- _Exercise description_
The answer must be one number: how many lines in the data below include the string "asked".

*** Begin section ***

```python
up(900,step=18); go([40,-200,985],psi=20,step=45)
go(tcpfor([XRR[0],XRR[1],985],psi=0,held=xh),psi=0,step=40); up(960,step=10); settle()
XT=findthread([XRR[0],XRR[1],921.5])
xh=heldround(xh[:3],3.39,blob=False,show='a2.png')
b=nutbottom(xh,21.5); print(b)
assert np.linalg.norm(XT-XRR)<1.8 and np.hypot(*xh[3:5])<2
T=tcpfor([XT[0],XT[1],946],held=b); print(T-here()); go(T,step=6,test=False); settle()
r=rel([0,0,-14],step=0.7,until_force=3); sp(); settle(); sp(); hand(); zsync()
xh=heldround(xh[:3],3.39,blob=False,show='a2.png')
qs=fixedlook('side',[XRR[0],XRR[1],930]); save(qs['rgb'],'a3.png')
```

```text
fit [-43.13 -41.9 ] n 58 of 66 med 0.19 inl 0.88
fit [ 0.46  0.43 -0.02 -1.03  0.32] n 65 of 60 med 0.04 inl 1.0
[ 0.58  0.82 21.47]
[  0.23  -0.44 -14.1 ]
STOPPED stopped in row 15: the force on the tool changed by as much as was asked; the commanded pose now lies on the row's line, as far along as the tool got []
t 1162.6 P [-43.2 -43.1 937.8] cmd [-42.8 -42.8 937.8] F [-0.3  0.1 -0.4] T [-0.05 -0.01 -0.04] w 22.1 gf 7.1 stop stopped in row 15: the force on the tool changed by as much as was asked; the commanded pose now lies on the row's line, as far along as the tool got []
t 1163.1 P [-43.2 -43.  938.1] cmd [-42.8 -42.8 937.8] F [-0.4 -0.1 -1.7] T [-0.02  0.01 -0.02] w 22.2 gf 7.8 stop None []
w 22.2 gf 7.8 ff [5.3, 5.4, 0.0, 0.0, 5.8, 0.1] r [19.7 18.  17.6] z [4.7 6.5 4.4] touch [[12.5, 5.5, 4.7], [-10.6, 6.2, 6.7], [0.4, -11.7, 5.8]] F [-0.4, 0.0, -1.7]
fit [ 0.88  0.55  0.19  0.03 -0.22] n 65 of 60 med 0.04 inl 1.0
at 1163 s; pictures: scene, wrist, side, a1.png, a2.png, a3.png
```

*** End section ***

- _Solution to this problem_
2